XHPCA-FM

Pachuca, Hidalgo; Mexico;
- Frequency: 106.1 MHz
- Branding: Radio Crystal

Programming
- Format: Regional Mexican

Ownership
- Owner: Grupo Siete Comunicación; (Grupo Radial Siete, S.A. de C.V.);
- Sister stations: XHMY-FM

History
- First air date: October 25, 1991 (concession)
- Call sign meaning: Pachuca

Technical information
- Class: AA
- ERP: 5,000 watts

Links
- Webcast: Listen live
- Website: radiocrystal.mx

= XHPCA-FM =

Radio station in Pachuca, Hidalgo, Mexico

XHPCA-FM is a radio station in Pachuca, Hidalgo, Mexico, broadcasting on 106.1 FM. It is owned by Grupo Siete Comunicación and known as Radio Crystal with a Regional Mexican format.

==History==
XHPCA received its concession on October 25, 1991. It was owned by Carlos Rafael González Aragón Ortiz and, like his other stations, sold to Grupo Siete. It originally broadcast that company's Crystal format, switching to Exa FM in 2004 when Grupo Siete entered into a deal with MVS Radio. That deal ended in January 2008, and the station relaunched as "Neurótica FM" in February 2008, a name already used by the company at its XHTOM-FM in Toluca.

The station returned to a franchised pop format on February 27, 2009 when the station switched to Los 40 Principales.

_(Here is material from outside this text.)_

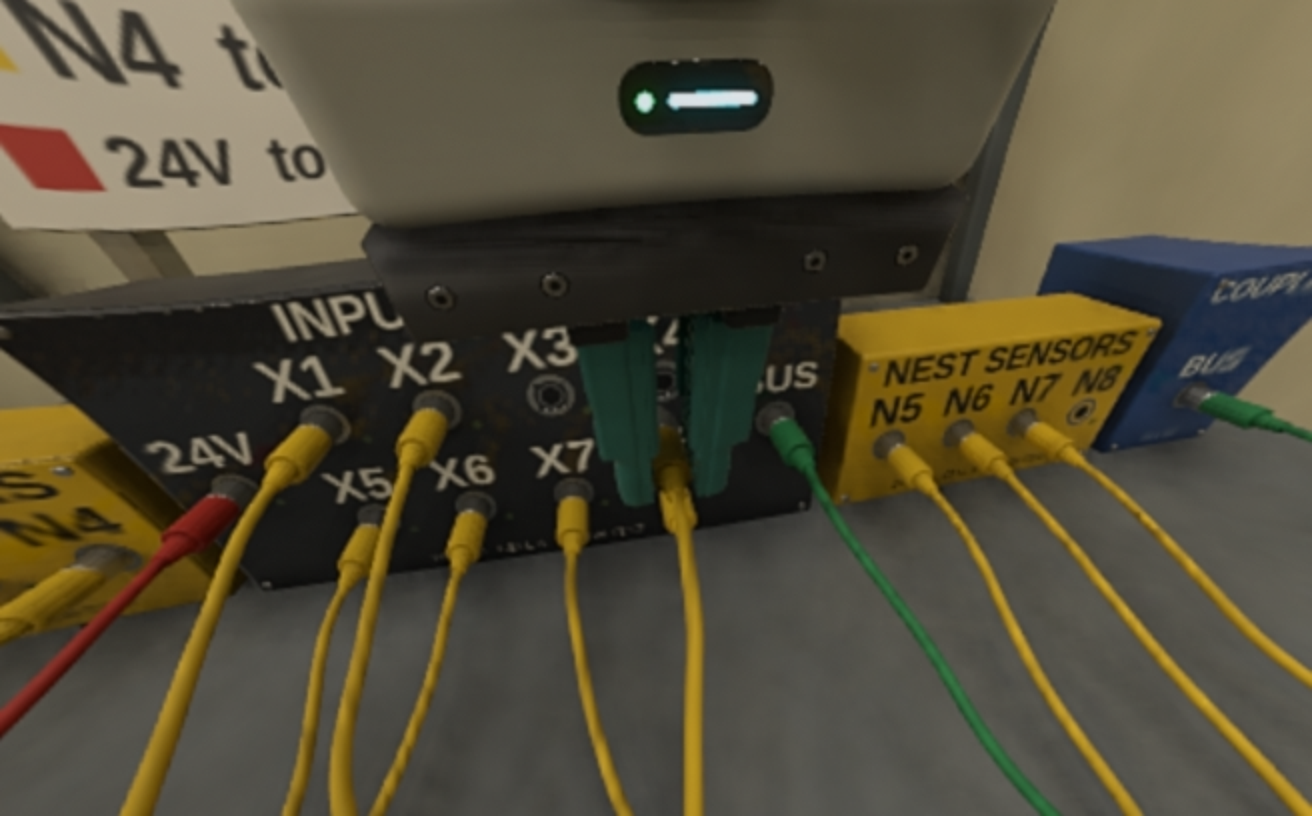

This ended on January 1, 2013, with the use of different names for the same pop format, including +Radio (Más Radio) until April 2015 and Neurótik until May 2021.

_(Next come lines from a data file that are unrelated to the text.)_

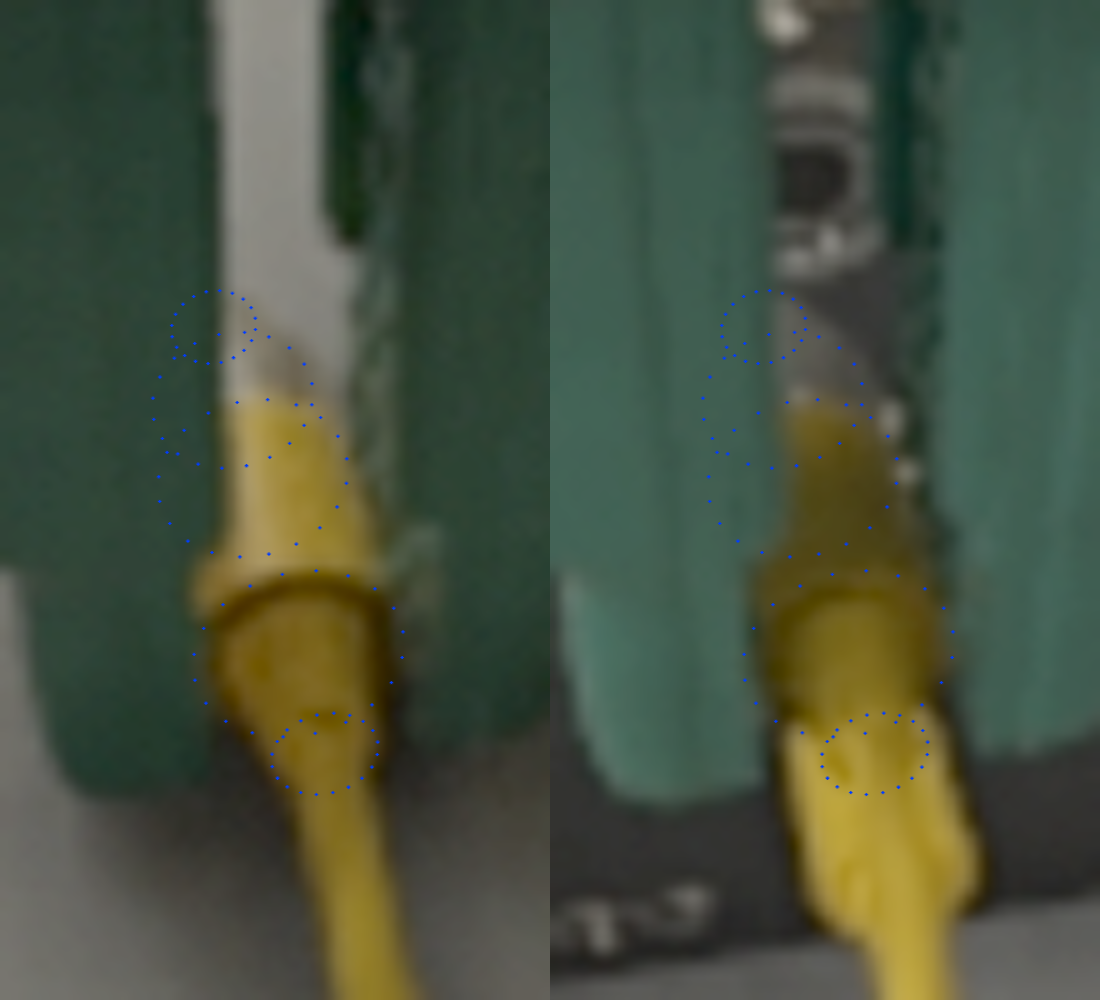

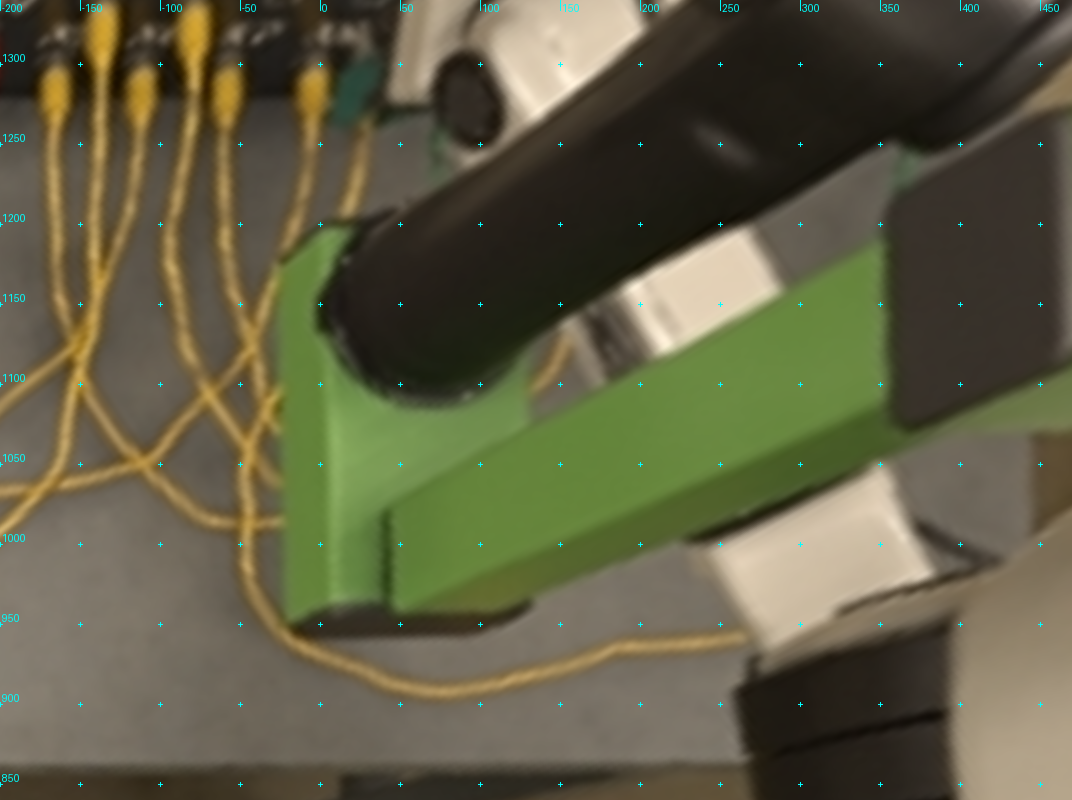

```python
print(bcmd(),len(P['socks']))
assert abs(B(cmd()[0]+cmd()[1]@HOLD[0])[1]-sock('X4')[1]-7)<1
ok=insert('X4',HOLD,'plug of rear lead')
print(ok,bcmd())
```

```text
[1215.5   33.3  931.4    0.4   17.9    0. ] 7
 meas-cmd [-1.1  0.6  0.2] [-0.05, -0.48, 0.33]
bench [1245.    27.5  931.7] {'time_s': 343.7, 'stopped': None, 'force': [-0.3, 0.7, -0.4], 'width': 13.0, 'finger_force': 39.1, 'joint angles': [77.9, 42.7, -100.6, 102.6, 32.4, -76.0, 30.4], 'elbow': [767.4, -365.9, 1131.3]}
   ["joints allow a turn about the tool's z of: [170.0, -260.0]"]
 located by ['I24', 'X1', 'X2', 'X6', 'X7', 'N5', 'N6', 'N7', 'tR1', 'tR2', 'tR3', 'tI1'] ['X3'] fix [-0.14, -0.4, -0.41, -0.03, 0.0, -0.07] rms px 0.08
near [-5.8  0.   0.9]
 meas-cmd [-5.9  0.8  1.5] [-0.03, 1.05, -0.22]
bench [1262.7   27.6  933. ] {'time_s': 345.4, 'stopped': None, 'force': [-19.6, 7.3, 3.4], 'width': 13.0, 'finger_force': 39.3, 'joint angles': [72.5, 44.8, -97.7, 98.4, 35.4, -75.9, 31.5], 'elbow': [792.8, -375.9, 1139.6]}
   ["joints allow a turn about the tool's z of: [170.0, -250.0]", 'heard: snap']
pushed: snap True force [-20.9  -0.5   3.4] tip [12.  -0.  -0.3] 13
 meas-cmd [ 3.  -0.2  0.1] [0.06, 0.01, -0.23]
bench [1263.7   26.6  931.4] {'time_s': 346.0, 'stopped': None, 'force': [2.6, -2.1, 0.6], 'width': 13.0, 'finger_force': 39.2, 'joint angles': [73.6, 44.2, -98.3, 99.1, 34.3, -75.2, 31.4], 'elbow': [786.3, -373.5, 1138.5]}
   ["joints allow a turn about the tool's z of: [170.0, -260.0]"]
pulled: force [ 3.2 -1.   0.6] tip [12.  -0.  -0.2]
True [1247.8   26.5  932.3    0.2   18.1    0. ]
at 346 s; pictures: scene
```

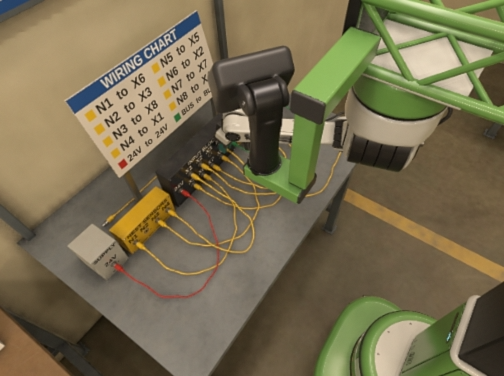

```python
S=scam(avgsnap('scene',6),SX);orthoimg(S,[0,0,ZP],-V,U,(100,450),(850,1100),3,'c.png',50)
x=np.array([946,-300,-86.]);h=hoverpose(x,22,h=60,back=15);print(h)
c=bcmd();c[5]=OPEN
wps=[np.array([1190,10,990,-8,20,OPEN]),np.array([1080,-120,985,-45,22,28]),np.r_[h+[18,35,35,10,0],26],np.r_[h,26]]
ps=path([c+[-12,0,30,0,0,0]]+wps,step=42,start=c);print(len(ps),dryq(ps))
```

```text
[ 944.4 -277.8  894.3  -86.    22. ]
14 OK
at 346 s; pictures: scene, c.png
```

On May 31, 2021, XHPCA became Grupo Siete's third Radio Disney station after XHFO-FM revived the format in 2020 and XHTOM-FM in Toluca, the other former Neurótik station, converted to Radio Disney earlier in the year.

XHPCA and XHMY-FM 95.7 exchanged formats on August 29, 2022, with the Crystal brand returning to XHPCA.